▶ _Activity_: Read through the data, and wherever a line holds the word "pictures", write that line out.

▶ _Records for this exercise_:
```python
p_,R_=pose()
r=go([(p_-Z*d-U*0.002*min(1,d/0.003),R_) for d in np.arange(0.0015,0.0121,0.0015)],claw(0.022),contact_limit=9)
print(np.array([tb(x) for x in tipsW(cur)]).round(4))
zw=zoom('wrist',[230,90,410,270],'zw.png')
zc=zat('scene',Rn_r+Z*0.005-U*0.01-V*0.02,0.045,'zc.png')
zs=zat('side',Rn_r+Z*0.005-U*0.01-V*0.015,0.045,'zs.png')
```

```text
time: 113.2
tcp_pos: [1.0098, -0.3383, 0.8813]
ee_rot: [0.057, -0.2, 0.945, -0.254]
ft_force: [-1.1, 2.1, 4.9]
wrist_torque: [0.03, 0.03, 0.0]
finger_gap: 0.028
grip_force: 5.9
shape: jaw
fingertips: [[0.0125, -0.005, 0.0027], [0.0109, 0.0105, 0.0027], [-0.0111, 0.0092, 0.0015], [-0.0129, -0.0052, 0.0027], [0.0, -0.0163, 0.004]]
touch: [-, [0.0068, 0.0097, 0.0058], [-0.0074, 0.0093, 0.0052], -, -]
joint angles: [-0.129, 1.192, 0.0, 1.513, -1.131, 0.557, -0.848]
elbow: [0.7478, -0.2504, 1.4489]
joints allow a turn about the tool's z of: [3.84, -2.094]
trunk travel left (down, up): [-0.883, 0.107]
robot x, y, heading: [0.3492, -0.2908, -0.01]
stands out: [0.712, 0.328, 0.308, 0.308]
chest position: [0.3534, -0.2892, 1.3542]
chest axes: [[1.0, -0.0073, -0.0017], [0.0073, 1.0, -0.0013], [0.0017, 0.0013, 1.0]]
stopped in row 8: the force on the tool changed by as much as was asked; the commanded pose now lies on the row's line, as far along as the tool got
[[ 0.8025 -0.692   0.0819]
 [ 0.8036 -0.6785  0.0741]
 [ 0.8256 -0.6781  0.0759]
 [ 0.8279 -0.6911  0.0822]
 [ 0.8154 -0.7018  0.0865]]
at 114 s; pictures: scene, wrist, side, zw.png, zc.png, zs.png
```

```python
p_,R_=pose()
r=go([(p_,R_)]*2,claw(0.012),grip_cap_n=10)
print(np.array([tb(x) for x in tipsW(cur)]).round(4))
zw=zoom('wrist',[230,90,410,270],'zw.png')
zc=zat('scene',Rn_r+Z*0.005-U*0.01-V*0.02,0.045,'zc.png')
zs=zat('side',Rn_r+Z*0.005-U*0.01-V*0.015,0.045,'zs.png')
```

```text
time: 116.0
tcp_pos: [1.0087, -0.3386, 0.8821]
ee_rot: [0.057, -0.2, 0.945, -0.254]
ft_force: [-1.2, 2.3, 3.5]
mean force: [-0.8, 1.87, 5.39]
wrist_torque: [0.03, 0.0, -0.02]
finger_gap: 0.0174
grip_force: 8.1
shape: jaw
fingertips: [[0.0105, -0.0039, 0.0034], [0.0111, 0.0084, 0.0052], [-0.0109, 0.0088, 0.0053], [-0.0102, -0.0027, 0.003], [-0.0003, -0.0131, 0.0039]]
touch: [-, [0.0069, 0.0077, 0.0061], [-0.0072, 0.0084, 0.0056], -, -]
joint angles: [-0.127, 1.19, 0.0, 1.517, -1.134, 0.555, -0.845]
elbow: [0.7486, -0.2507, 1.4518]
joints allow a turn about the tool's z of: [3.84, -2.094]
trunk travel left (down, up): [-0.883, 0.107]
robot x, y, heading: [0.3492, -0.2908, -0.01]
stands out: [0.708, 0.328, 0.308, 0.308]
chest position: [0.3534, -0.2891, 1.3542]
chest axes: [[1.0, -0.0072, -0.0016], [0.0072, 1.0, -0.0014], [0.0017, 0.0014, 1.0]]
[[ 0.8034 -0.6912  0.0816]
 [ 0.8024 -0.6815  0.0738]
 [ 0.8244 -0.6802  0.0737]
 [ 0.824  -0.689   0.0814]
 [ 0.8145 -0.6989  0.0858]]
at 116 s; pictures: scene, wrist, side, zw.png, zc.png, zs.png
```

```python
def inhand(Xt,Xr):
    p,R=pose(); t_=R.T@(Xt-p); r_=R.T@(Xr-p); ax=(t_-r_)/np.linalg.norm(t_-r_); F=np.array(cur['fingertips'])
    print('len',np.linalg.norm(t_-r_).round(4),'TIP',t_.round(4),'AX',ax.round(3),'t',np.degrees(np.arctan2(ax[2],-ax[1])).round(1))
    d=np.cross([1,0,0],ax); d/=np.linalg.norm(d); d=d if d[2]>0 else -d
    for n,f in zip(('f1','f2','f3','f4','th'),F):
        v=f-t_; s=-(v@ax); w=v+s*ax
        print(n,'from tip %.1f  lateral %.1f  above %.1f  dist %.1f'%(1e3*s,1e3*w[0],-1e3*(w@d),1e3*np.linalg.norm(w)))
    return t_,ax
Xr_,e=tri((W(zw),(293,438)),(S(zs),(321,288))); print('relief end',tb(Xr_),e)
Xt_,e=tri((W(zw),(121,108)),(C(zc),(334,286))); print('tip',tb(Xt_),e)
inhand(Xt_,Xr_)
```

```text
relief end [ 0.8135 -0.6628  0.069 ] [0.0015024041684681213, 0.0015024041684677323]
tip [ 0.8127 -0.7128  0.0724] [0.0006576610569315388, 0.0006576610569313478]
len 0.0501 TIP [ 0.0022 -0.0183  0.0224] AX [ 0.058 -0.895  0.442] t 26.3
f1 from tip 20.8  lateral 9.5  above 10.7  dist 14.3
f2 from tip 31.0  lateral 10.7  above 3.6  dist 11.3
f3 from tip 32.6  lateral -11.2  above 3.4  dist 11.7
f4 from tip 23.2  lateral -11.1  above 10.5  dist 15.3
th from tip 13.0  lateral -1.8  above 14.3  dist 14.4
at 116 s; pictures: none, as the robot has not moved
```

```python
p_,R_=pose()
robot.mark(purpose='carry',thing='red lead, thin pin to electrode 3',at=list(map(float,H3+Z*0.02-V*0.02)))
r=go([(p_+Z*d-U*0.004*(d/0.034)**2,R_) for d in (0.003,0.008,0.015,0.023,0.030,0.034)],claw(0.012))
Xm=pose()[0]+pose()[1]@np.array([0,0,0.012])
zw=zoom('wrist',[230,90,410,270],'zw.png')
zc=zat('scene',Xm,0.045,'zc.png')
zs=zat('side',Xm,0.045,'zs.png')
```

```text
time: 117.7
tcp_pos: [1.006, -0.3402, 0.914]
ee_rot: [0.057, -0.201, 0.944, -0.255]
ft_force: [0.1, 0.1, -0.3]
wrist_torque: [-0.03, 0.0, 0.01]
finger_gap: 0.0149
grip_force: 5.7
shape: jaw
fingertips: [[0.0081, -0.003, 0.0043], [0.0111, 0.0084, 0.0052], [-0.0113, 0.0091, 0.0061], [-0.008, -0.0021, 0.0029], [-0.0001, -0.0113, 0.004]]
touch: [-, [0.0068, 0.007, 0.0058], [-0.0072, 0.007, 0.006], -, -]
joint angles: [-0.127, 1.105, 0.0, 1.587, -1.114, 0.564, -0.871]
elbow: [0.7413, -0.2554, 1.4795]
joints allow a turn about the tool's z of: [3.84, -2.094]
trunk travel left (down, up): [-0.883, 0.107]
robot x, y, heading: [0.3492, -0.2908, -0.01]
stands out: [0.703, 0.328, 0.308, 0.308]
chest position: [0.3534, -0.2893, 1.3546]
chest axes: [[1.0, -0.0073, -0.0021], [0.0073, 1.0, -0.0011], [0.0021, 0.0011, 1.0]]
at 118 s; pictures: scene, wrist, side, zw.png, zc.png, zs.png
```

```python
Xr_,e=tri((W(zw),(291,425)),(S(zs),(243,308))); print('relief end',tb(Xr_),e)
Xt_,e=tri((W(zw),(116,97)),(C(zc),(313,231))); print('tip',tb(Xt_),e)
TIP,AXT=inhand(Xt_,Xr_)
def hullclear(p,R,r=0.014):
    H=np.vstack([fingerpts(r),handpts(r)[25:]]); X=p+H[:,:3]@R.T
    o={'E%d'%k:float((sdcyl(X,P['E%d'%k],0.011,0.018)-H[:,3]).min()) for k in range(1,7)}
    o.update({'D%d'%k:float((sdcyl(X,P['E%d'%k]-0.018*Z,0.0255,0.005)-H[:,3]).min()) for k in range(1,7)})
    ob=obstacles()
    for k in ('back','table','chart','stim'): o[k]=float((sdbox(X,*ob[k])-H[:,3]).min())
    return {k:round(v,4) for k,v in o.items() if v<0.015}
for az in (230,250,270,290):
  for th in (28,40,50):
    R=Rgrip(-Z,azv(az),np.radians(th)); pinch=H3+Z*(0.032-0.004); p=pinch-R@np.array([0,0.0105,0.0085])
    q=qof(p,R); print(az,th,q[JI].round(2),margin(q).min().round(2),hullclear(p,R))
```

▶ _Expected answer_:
at 114 s; pictures: scene, wrist, side, zw.png, zc.png, zs.png
at 116 s; pictures: scene, wrist, side, zw.png, zc.png, zs.png
at 116 s; pictures: none, as the robot has not moved
at 118 s; pictures: scene, wrist, side, zw.png, zc.png, zs.png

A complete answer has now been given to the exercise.